GMSR partner Ted Xanders provides an in-depth look at the myriad promissory fraud issues that remain unresolved after Riverisland Cold Storage, Inc. v. Fresno-Madera Production Credit Association, 291 P.3d 316 (Cal. 2013) (Riverisland) abrogated the Pendergrass rule.  The Pendergrass rule had barred evidence of fraudulent promises that directly contradicted written contract terms.  It had been the law in California law for almost eight decades, ever since Bank of America National Trust & Savings Association v.

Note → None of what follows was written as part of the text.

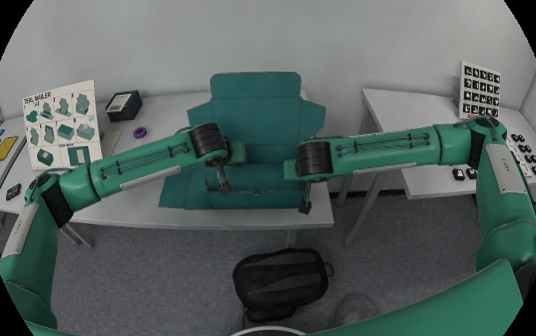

Pendergrass, 48 P.2d 659 (Cal. 1935).   But the Riverisland decision raises more questions than answers, shifting the public-policy debate it purported to resolve to new battlegrounds:  the proper standards for proving Pendergrass-type promissory fraud claims and the proper remedies for such claims.  Although over four years have passed since the Pendergrass rule’s abrogation, the questions left open by Riverisland remain unanswered.

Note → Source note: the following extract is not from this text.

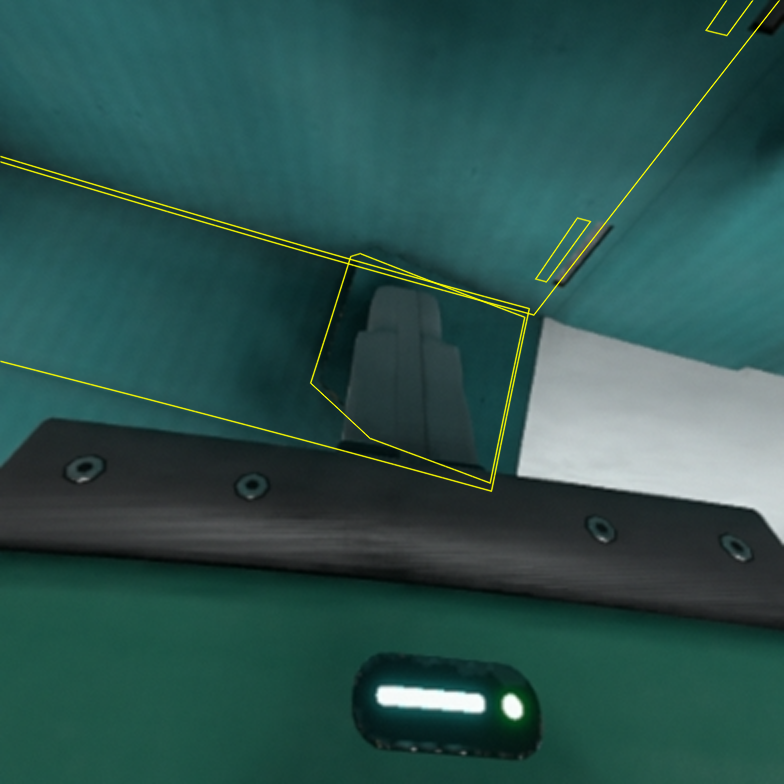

The white paper explains that business interests and California public policy will suffer if courts couple Riverisland’s liberal rule for admitting fraud evidence with liberal standards for proving fraud that encourage unfounded fraud claims and discourage parties from reading contracts.   The Pendergrass rule may be gone, but its legitimate public-policy predicates should not be forgotten.  Instead, courts should accommodate those policy considerations in the case-by-case evidentiary analysis that now determines the viability of Pendergrass-type fraud claims after Riverisland, particularly in addressing the fraud element of justifiable reliance.   The white paper provides numerous tips for navigating the post-Pendergrass-rule waters, including a model for evaluating the justifiable reliance element, contract-negotiation recommendations to help minimize the prospect of a promissory fraud claim, and litigation tips for defending against Pendergrass-type fraud claims and potentially defeating them as a matter of law.